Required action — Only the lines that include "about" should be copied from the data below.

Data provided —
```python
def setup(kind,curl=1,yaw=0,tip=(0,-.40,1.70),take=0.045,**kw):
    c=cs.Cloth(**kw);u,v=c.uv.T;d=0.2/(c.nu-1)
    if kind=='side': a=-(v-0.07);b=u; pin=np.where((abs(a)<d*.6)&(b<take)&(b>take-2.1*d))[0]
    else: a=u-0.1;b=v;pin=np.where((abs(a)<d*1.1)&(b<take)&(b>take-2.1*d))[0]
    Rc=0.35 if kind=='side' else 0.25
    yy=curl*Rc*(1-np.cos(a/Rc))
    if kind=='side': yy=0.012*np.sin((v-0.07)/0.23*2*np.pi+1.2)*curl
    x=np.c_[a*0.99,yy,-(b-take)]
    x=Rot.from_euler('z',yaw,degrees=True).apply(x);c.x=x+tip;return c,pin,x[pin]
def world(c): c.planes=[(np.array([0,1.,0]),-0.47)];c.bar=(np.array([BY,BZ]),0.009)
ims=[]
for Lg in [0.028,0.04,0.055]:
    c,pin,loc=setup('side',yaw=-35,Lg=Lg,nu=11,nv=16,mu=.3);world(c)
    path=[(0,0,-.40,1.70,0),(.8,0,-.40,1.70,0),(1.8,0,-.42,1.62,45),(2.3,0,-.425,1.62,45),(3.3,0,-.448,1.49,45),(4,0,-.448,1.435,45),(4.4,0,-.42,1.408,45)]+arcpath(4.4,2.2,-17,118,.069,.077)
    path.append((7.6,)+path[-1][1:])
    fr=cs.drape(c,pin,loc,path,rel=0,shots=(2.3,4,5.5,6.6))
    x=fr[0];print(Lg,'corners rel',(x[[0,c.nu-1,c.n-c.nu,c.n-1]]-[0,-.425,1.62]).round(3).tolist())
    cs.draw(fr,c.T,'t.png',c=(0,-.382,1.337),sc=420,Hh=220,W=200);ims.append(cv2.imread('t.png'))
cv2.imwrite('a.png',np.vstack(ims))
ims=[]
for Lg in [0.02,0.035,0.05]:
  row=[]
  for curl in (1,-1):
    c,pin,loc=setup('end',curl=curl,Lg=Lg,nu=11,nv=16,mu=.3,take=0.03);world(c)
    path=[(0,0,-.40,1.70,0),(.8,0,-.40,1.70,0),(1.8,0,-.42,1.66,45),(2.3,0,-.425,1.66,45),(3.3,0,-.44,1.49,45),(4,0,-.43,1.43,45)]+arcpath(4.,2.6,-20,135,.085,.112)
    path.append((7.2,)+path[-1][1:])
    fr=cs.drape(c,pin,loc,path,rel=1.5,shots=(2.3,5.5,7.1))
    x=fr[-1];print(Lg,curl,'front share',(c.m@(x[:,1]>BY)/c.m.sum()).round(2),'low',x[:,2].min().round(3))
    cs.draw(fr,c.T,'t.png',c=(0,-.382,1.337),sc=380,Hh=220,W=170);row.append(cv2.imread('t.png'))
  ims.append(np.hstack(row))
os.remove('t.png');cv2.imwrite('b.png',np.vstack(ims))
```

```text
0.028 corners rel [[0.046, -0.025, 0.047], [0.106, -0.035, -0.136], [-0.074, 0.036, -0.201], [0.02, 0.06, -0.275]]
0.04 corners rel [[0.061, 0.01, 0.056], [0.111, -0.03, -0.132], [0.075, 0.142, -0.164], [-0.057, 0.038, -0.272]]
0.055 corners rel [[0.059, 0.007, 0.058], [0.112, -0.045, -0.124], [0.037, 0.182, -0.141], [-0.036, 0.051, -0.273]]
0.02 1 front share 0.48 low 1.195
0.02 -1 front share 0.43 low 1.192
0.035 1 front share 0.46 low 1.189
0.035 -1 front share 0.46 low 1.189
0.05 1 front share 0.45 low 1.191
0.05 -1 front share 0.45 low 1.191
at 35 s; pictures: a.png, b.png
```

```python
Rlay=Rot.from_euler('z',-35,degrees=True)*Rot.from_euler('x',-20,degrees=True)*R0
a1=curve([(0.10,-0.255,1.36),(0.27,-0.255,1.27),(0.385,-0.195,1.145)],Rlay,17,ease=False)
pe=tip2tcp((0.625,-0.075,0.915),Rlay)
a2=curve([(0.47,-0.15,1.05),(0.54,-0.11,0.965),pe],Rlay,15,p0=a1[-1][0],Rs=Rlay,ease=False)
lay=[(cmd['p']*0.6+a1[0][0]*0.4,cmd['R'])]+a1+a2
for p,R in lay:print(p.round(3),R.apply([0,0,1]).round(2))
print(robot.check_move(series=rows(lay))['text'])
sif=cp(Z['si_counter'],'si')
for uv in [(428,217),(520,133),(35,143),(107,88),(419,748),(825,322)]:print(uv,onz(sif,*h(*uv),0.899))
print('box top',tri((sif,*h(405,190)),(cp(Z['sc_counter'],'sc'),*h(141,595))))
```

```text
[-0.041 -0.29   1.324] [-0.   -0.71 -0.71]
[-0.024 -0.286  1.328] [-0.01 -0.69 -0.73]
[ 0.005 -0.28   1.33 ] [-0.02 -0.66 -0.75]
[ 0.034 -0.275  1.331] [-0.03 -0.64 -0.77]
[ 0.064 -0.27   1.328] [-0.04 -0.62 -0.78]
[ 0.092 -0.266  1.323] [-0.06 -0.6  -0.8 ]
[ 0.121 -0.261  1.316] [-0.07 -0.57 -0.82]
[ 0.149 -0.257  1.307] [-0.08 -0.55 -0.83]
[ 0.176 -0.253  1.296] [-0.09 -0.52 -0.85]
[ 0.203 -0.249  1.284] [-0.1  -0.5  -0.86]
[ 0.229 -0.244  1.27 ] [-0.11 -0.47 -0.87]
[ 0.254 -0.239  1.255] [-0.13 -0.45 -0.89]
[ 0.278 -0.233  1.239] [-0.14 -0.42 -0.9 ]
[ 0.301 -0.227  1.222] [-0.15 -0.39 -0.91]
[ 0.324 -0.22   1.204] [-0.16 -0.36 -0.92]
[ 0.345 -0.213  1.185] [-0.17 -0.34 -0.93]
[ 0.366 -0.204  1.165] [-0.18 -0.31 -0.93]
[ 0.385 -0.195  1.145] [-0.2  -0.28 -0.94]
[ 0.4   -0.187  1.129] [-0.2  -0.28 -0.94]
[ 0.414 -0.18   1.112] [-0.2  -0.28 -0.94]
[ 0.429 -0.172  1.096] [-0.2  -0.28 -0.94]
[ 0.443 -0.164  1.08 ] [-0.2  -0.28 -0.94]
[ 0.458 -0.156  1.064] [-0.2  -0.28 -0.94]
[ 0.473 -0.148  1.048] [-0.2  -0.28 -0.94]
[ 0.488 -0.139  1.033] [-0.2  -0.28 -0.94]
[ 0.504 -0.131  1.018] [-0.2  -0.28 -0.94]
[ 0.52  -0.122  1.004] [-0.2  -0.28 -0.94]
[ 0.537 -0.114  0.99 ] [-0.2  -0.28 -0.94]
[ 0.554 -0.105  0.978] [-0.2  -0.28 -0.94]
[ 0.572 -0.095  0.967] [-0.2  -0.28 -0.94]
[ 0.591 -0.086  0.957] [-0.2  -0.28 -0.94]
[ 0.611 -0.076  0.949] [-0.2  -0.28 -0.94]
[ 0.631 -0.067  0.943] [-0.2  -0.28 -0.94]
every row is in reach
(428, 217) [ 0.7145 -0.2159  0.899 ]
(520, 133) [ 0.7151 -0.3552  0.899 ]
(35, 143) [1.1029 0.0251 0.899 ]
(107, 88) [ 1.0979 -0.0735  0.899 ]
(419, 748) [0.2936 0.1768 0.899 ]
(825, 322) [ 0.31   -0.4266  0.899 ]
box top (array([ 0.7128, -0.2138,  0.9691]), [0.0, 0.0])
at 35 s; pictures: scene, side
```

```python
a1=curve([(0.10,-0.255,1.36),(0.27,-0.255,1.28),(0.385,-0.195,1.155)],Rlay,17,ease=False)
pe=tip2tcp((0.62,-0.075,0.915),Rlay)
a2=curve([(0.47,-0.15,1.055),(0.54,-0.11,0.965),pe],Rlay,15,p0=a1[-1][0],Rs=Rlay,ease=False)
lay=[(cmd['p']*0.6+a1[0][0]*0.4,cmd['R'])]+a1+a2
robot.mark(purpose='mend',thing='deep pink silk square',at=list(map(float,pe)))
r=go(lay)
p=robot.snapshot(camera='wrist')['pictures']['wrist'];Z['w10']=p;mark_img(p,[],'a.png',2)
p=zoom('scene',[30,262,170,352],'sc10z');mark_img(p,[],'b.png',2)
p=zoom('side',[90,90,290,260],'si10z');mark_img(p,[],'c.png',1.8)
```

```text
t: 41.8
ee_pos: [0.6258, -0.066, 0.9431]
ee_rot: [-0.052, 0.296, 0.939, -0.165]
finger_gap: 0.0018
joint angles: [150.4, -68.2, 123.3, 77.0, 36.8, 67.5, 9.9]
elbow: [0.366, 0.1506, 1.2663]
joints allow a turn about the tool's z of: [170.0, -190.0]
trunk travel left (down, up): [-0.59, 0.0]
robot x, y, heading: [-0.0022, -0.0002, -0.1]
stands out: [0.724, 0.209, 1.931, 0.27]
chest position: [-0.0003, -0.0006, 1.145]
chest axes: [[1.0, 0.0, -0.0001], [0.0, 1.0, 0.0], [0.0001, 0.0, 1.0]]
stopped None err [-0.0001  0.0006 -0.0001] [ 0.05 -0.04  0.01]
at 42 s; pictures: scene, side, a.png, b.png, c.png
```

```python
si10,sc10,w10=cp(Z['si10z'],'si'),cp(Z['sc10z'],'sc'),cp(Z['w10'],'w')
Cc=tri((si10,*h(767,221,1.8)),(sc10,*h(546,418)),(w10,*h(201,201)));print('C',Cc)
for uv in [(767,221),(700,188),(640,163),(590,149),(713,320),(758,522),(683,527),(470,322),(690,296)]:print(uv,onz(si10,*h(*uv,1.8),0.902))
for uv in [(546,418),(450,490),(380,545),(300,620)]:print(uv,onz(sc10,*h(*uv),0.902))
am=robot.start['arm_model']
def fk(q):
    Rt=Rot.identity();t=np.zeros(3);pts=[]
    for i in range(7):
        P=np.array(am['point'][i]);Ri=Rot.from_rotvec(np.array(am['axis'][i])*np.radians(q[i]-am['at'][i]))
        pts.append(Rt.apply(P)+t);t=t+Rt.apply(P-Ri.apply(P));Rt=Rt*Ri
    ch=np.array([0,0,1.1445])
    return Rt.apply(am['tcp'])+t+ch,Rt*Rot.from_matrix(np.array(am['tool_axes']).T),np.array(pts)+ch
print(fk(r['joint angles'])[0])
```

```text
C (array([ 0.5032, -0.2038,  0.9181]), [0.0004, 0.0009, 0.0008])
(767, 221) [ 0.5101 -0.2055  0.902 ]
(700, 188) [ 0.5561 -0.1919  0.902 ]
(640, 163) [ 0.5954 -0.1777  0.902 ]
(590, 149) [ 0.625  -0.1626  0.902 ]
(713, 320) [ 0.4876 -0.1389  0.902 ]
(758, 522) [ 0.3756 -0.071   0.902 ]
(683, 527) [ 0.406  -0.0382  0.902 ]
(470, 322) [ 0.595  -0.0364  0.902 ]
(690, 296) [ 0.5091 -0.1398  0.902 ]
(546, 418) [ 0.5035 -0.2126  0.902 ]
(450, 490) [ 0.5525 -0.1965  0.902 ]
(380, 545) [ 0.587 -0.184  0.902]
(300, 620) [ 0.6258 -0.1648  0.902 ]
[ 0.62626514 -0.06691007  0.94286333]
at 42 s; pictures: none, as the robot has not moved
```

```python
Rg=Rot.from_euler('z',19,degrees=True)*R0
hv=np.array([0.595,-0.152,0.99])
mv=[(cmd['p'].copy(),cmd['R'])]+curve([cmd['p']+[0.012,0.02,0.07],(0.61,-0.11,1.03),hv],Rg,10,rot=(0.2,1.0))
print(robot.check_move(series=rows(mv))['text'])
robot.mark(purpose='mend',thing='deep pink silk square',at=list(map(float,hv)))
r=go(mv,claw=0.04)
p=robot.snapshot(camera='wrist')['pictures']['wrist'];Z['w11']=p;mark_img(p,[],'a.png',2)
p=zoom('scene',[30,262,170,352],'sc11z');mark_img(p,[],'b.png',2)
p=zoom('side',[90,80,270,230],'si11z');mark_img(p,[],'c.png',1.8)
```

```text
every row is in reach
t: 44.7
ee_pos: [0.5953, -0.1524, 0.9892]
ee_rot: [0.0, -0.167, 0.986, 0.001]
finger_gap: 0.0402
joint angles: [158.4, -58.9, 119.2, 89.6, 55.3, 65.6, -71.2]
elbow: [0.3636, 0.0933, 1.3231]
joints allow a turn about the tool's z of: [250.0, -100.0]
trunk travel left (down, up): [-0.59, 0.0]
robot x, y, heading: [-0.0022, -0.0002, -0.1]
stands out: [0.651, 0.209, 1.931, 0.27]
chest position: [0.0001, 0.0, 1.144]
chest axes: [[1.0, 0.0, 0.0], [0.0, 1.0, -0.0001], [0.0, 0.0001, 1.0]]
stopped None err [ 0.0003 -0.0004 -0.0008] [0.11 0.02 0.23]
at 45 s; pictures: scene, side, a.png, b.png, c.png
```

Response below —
joints allow a turn about the tool's z of: [170.0, -190.0]
joints allow a turn about the tool's z of: [250.0, -100.0]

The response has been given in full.